La struttura e il passaggio tra le diverse epoche non è sempre scorrevole, spesso è volutamente drastico anche se in ognuna troviamo una liason tematica come la scienza, una frase, un occhio al futuro: dietro allo scià è sempre visibile la mano del professore che accenna al ventesimo secolo. 

Una fantasia quasi autobiografica quella di Kader Abdolah che trova il suo alter ego in Seyed Jamal, un burattino nelle sue mani per conoscere la storia passata e capire meglio il presente.
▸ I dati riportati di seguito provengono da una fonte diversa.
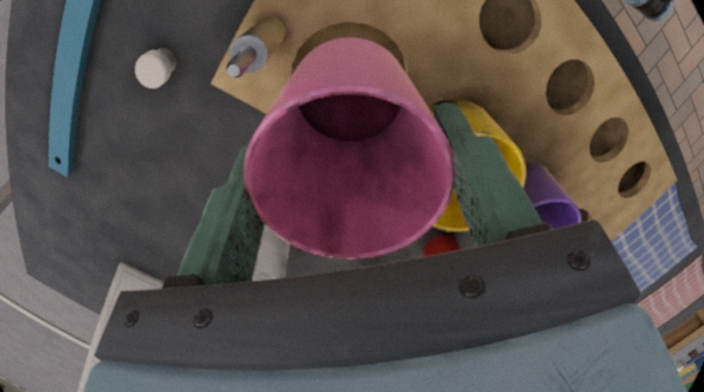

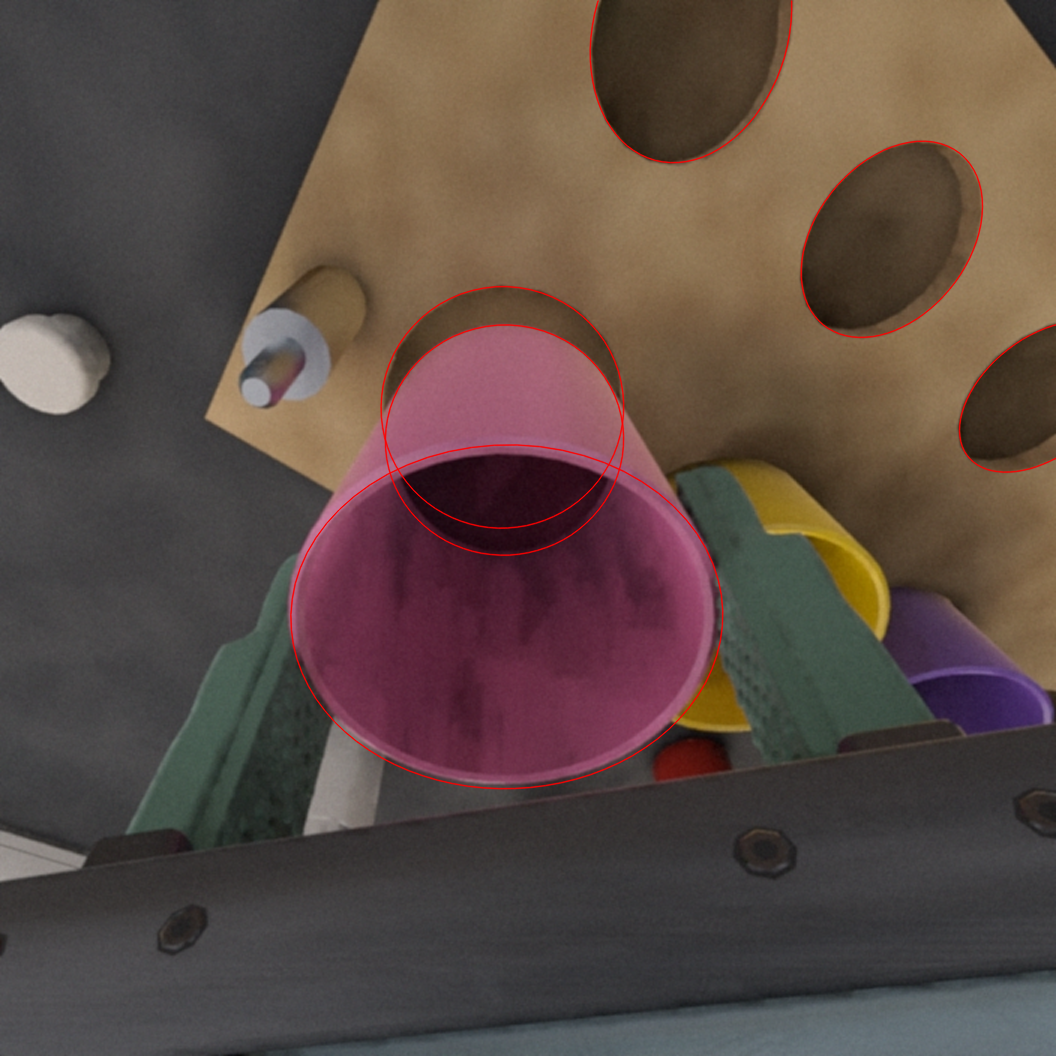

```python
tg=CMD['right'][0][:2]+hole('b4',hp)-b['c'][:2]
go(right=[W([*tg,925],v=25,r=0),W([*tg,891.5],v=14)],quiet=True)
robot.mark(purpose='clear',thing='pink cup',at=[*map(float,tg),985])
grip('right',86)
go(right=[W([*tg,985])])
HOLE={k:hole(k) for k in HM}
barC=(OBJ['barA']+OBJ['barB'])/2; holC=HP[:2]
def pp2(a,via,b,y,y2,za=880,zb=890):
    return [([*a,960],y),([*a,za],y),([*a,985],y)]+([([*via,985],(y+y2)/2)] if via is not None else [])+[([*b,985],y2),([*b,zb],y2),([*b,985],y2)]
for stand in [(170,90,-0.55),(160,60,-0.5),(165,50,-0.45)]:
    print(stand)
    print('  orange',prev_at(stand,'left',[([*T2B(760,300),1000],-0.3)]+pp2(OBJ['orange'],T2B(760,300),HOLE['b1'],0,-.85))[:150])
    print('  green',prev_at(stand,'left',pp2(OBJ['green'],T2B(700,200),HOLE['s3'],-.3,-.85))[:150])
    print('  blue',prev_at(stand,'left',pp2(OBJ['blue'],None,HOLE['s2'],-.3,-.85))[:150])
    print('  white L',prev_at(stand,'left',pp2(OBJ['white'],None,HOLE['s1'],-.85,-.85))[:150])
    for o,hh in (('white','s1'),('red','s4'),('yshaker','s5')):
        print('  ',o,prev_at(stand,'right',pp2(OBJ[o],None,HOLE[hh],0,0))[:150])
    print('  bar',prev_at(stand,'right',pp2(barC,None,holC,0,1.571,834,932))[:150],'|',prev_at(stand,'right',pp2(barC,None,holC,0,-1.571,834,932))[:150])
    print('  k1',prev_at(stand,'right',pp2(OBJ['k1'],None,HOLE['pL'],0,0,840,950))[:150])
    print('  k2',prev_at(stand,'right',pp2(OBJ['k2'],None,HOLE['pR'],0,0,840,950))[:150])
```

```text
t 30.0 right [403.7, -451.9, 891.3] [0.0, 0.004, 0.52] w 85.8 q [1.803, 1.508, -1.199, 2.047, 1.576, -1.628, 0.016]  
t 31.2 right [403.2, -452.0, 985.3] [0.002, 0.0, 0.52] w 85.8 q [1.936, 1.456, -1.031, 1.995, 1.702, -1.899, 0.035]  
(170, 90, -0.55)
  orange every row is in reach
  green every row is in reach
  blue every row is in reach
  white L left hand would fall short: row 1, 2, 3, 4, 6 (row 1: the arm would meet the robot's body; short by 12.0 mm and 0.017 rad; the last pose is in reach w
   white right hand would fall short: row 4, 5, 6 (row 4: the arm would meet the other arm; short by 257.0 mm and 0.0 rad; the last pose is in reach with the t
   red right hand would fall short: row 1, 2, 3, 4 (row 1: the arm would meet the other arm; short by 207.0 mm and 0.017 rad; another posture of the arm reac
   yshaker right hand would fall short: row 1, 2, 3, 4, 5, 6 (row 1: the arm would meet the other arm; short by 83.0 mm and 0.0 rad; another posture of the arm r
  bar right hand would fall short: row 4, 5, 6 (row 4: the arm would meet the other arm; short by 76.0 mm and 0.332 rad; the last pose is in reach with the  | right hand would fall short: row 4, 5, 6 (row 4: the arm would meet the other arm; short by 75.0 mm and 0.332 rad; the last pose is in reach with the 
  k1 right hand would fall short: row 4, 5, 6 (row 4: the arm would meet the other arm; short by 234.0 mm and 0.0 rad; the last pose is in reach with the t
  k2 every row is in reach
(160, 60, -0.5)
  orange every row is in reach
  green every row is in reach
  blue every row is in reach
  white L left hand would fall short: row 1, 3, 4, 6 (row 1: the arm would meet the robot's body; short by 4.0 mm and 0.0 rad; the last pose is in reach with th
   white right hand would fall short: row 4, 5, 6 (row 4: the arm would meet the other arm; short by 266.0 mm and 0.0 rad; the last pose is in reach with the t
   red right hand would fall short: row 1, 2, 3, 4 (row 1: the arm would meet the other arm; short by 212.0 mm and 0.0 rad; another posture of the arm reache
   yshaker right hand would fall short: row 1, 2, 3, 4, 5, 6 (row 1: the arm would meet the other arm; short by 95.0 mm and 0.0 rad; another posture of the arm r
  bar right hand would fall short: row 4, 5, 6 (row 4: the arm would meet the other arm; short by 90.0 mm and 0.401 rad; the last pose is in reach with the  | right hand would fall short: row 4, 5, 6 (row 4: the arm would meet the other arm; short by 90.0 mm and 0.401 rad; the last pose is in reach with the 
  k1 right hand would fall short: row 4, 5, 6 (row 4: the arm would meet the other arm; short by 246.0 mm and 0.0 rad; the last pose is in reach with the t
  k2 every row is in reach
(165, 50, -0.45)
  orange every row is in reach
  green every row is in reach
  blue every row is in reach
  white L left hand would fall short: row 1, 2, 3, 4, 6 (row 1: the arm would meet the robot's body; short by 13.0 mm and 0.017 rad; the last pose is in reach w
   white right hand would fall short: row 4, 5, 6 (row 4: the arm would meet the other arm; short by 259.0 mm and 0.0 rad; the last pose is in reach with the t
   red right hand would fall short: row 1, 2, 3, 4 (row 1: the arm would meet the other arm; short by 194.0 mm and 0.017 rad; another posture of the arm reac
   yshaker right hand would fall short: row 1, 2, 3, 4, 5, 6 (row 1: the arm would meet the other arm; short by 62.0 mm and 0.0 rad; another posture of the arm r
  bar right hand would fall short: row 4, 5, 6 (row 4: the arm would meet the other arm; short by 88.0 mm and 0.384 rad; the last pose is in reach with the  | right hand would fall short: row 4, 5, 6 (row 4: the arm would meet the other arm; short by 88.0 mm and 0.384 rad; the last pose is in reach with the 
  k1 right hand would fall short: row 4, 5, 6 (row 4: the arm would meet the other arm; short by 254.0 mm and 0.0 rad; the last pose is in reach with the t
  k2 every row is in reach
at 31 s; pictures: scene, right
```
COPERTINA 8 | STORIA 8 | STILE 7,5


Titolo: Uno scià alla corte d'Europa
Autore: Kadr Abdolah, traduzione di Eleonora Svaluto Moreolo
Editore: Iperborea
Numero di pagine: 488
Prezzo: 19,50

Trama

Orientalista all’Università di Amsterdam, Seyed Jamal ritrova il diario di viaggio di uno scià che a fine ’800 lascia la Persia e con un infinito stuolo di principi, funzionari e mogli dell’harem intraprende il suo Grand Tour alla scoperta dell’Europa. Armato di curiosità e ironia, Seyed si unisce alla carovana del re e come una moderna Sherazade, fondendo realtà storica e fiaba orientale, narra le mille e un’avventura di questo viaggiatore d’eccezione, despota crudele e ingenuo, colto e infantile, facile preda del Grande Gioco europeo per il controllo del Medioriente, sovrano di un regno millenario e retrogrado a confronto con il progresso vorticoso che cambierà il mondo e plasmerà il nostro presente. Accolto come un vecchio amico dagli zar e dalla regina Vittoria, con cui condivide la via del tramonto in un decadente rituale di corte, lo scià attraversa la Germania di Bismarck e la Francia repubblicana, incontra Tolstoj, il padre di Stalin, Debussy e Monet, testa l’aspirina della Bayer e sperimenta le scoperte di Siemens e di Pasteur, capisce la portata rivoluzionaria della catena di montaggio e delle industrie inglesi, e assiste impotente alla ribellione di Banu, sua moglie prediletta, che ha letto, pensato e sognato troppo per non cercare in questo viaggio una fuga verso la libertà. Ma lo smarrimento dello scià di fronte al formarsi dell’Europa moderna si riflette in quello di Seyed per la crisi dell’Europa attuale, dove la Storia, con la stessa inesorabilità, lungo lo stesso tragitto seguito dal re persiano, conduce ondate di profughi intrecciando sempre più i destini di Oriente e Occidente, e dove uno scrittore rifugiato come Kader Abdolah, che con la «magia dell’immigrazione» si è ricostruito un’identità, cerca nella letteratura nuovi territori di incontro.


L'AUTORE

Kader Abdolah, nato in Iran nel 1954, perseguitato dal regime dello scià e poi da quello di Khomeini, rifugiato politico in Olanda dal 1988, è diventato uno dei più importanti scrittori di questo Paese, costantemente nella lista dei best-seller. Con Scrittura cuneiforme conquista il pubblico internazionale. La casa della moschea, votato dai lettori olandesi come la seconda migliore opera mai scritta nella loro lingua, è Premio Grinzane Cavour 2009. Tutti suoi romanzi sono pubblicati in Italia da Iperborea.